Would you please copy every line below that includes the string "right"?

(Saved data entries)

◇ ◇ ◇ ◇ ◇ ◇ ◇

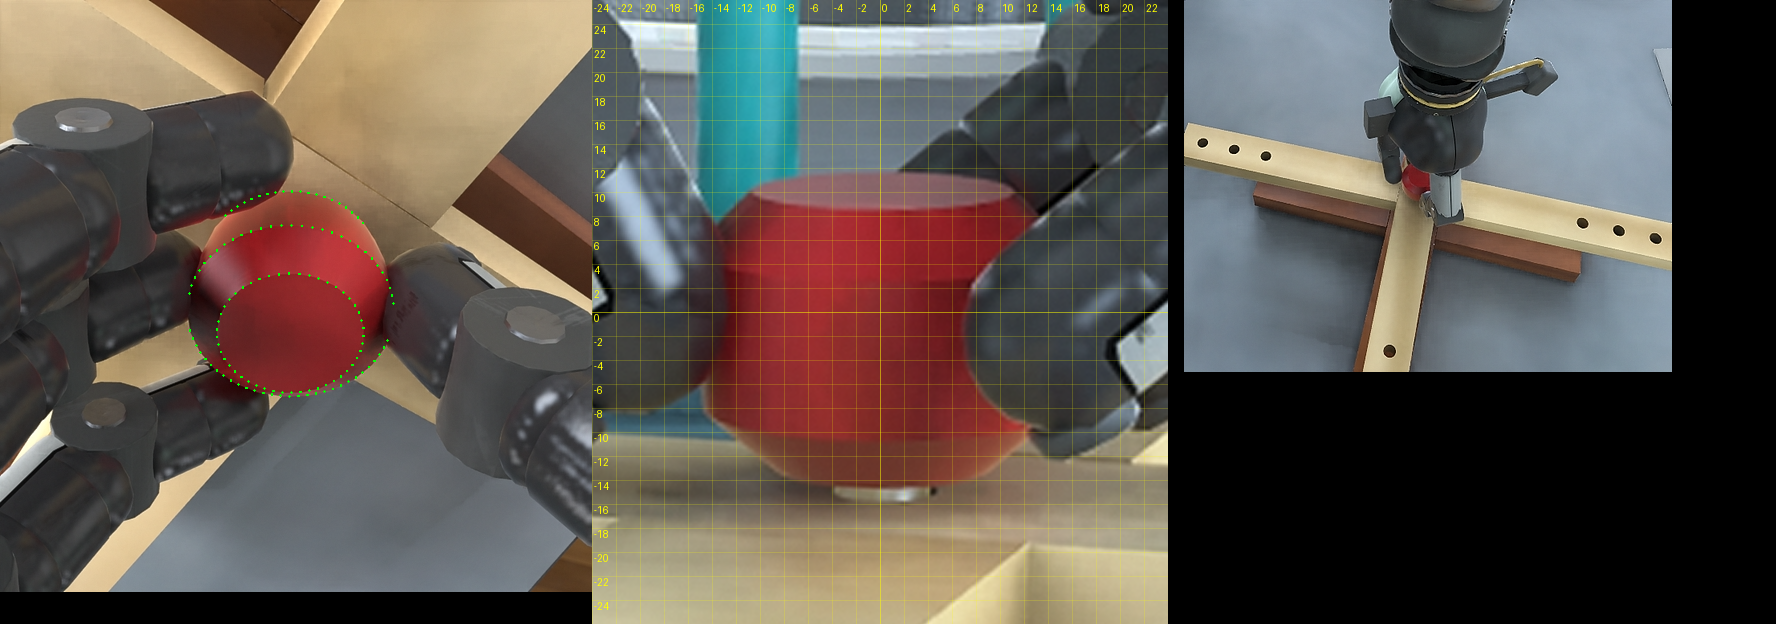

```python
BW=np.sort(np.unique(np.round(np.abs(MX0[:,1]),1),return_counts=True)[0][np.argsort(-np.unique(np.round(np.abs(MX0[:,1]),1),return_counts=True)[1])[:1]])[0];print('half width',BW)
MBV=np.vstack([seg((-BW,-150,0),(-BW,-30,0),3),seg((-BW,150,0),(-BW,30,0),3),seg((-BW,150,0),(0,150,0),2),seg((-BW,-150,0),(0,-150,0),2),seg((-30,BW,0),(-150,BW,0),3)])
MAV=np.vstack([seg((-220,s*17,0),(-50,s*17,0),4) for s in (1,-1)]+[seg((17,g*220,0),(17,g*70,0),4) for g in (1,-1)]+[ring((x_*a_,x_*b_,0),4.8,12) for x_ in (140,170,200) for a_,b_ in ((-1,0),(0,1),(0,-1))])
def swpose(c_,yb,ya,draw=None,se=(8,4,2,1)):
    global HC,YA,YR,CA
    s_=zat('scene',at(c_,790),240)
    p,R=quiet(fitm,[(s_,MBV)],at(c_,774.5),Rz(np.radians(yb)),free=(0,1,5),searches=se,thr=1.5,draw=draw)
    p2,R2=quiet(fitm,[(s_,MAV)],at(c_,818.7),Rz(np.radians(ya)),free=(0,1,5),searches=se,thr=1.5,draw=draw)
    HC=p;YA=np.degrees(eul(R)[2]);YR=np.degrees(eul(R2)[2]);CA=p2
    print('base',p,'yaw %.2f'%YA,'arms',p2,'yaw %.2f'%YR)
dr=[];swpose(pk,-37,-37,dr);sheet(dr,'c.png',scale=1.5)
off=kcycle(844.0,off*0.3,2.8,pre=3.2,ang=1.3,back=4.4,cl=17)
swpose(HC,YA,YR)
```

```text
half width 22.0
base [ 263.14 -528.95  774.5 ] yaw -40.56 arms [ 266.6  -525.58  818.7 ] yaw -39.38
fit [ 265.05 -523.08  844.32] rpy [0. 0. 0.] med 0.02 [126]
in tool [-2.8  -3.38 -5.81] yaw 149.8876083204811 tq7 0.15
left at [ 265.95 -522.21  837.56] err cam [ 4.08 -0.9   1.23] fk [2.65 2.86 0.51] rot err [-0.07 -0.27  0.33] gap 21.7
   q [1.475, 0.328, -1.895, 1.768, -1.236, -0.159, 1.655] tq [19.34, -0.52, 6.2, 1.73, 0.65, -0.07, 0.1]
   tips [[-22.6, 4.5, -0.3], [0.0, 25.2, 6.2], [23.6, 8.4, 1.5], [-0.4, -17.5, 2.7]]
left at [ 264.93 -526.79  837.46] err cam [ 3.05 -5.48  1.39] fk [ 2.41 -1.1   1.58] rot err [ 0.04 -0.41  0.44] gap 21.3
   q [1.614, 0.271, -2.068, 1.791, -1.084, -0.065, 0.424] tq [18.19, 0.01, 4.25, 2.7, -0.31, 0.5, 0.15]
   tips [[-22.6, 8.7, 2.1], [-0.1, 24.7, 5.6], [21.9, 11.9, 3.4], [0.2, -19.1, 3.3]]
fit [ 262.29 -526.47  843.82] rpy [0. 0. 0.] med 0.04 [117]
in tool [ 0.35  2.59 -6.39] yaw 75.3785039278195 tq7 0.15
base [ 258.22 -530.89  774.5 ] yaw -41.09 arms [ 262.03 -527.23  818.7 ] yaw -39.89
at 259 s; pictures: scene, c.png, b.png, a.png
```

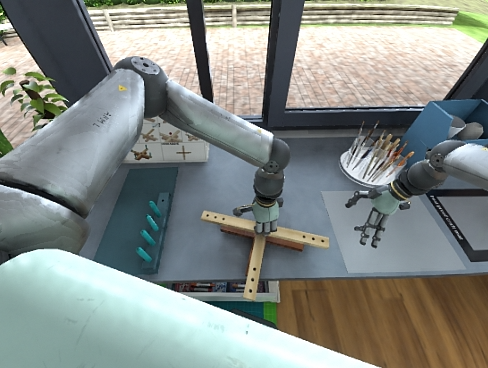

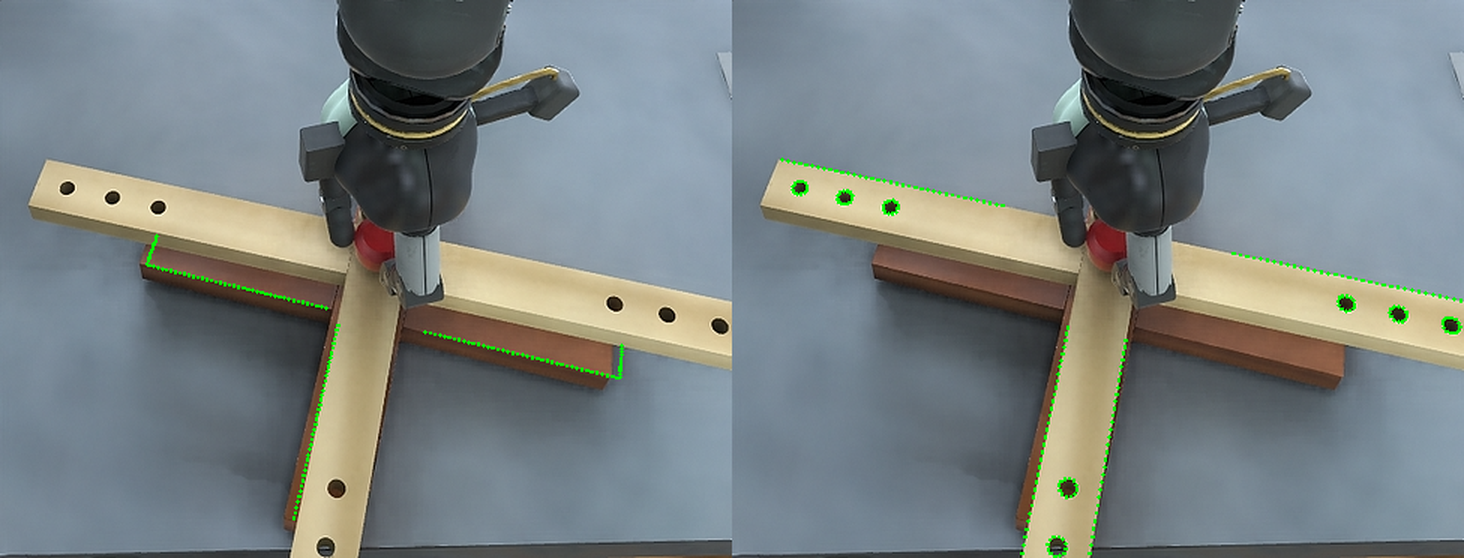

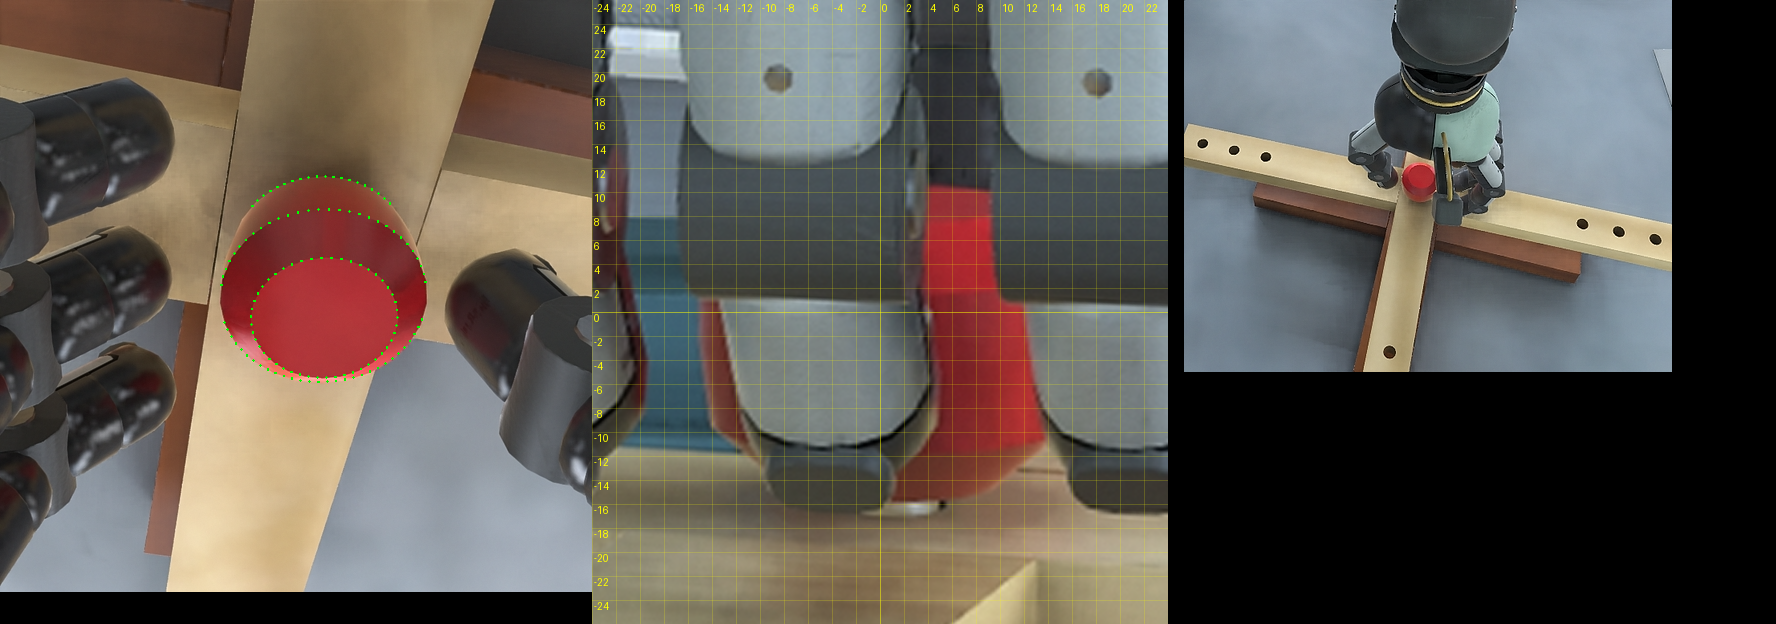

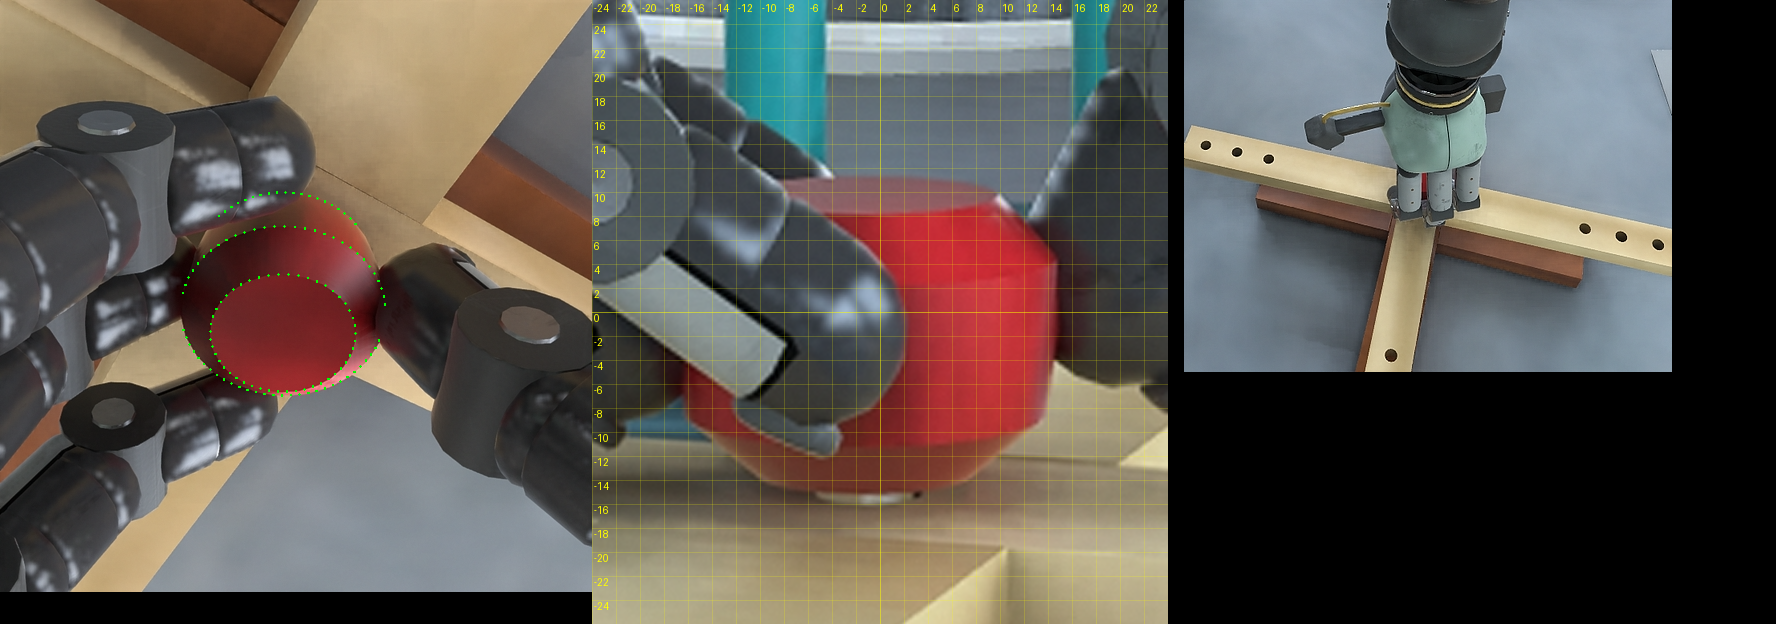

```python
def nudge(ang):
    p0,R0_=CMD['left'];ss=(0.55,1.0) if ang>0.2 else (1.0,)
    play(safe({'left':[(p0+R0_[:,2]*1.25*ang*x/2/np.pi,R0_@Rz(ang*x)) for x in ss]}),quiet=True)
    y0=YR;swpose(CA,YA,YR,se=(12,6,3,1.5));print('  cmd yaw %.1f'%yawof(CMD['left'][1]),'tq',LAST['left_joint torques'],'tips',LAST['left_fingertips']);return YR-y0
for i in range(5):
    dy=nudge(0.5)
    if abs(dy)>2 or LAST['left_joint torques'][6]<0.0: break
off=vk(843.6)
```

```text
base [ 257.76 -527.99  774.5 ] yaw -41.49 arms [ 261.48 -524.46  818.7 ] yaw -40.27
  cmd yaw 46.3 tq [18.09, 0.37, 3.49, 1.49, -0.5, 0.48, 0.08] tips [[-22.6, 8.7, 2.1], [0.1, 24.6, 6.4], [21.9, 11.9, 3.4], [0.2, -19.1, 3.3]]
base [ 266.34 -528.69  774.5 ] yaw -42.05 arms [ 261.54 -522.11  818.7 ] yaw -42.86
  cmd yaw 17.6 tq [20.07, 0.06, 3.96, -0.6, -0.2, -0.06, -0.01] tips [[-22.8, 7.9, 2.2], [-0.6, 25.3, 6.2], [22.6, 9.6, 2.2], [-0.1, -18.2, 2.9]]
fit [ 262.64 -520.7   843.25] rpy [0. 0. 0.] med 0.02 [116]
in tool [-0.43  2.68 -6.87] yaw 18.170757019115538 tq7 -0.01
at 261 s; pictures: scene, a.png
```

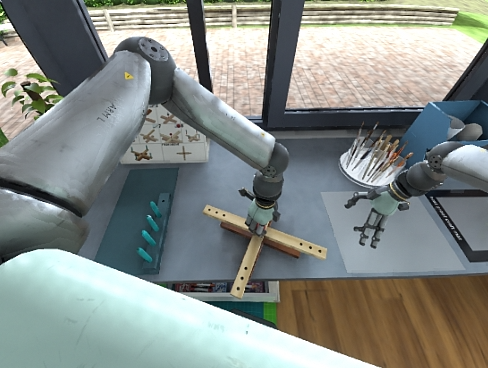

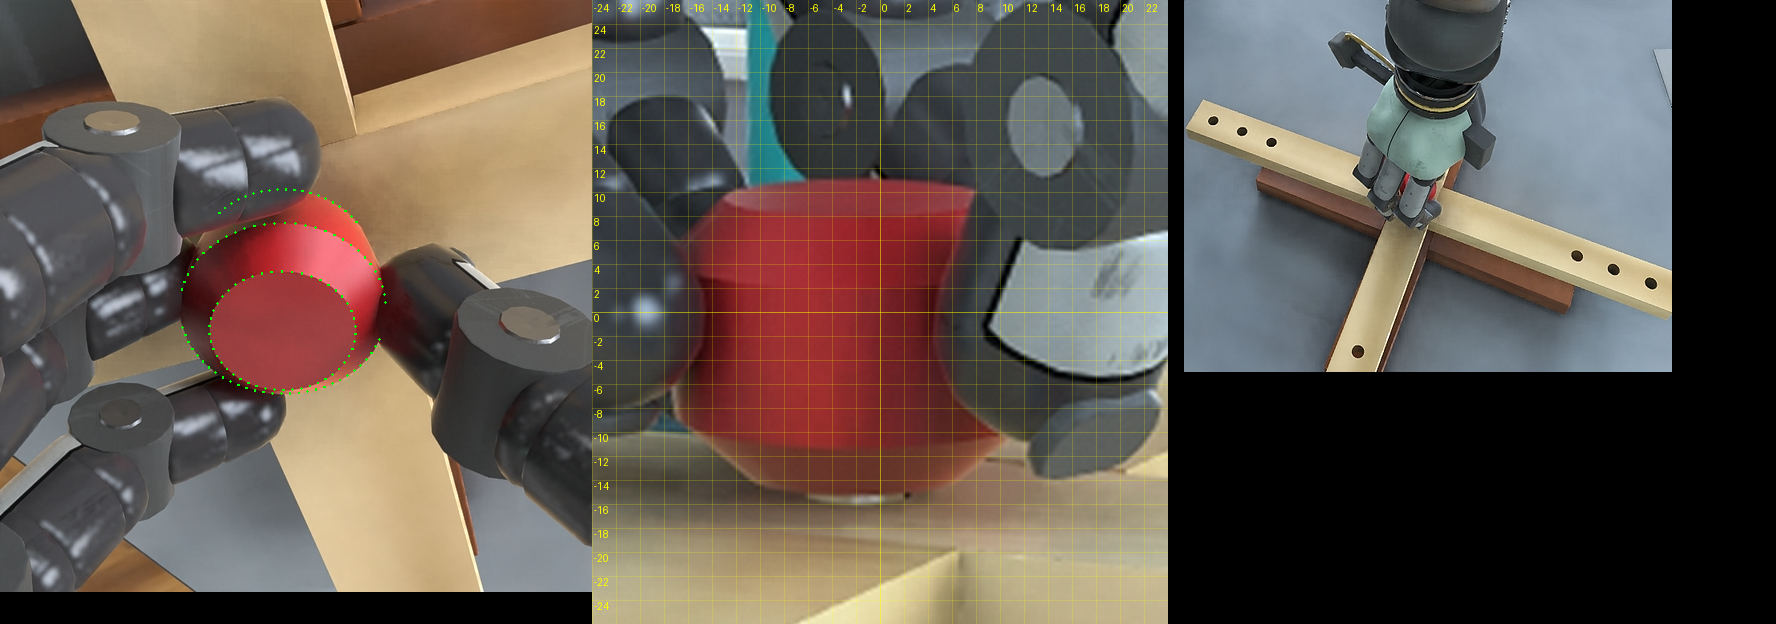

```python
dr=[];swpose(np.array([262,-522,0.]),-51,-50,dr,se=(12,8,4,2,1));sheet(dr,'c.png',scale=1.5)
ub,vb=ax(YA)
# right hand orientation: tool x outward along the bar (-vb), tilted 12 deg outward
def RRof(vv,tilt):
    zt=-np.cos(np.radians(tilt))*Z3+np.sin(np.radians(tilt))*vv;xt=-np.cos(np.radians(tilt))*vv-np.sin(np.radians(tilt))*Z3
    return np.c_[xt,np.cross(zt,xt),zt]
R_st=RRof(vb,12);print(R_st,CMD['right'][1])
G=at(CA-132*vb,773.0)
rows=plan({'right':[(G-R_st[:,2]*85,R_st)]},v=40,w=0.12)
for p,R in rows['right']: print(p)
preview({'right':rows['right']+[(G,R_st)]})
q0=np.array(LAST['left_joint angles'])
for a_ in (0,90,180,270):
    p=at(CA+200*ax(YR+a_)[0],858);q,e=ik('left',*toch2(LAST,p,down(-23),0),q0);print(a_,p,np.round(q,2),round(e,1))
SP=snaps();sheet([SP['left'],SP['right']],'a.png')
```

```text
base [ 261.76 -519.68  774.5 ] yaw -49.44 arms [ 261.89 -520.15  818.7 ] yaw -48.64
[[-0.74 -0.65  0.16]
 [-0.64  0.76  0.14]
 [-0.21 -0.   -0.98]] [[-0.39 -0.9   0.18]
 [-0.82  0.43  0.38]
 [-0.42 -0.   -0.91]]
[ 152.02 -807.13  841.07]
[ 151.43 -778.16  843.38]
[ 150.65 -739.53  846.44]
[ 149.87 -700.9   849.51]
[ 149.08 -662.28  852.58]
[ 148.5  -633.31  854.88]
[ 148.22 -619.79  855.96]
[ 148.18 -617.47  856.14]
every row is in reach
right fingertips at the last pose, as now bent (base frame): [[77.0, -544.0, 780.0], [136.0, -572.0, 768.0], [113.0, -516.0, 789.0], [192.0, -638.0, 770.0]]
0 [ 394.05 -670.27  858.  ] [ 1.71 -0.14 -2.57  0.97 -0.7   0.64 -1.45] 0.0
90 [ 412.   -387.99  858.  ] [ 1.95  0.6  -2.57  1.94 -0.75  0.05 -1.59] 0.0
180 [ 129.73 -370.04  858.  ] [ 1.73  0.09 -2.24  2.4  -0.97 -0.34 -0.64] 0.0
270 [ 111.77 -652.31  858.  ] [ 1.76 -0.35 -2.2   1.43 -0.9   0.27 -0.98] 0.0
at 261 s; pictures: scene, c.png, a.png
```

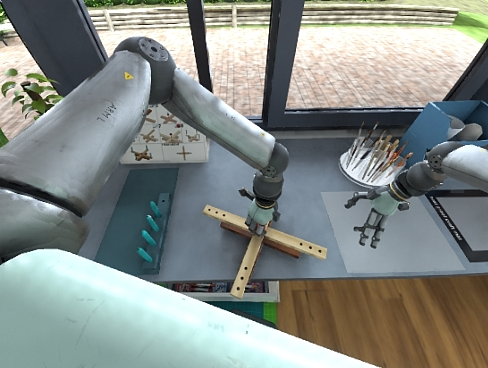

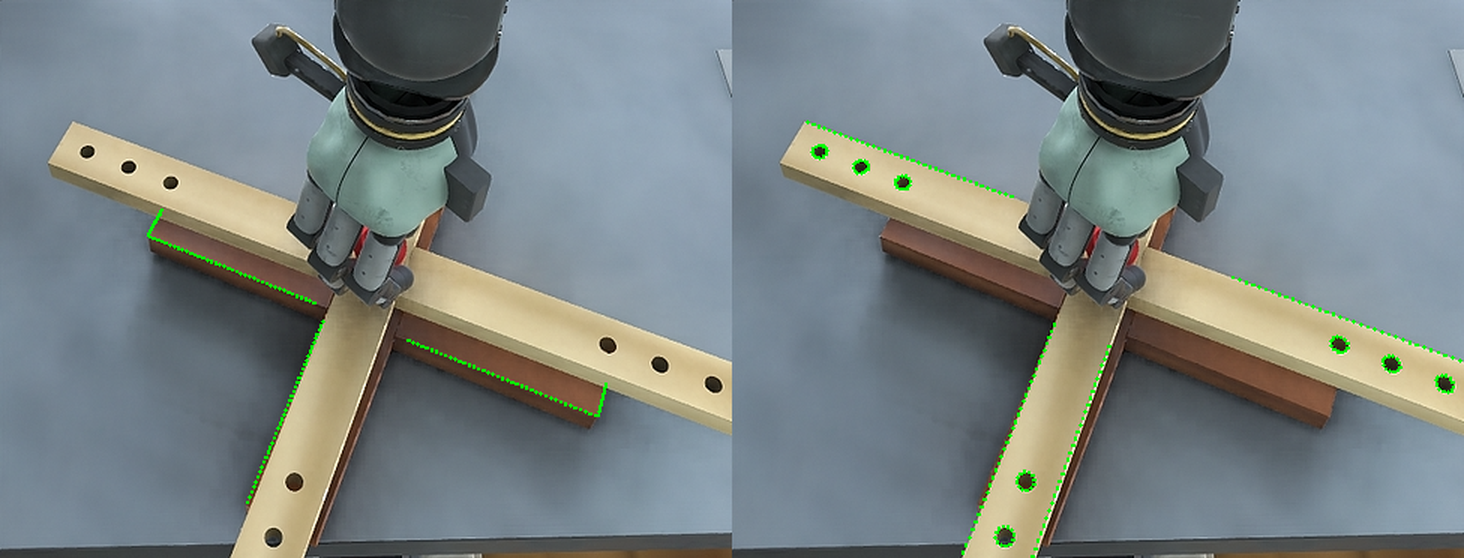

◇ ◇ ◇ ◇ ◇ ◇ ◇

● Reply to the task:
# right hand orientation: tool x outward along the bar (-vb), tilted 12 deg outward
R_st=RRof(vb,12);print(R_st,CMD['right'][1])
rows=plan({'right':[(G-R_st[:,2]*85,R_st)]},v=40,w=0.12)
for p,R in rows['right']: print(p)
preview({'right':rows['right']+[(G,R_st)]})
SP=snaps();sheet([SP['left'],SP['right']],'a.png')
right fingertips at the last pose, as now bent (base frame): [[77.0, -544.0, 780.0], [136.0, -572.0, 768.0], [113.0, -516.0, 789.0], [192.0, -638.0, 770.0]]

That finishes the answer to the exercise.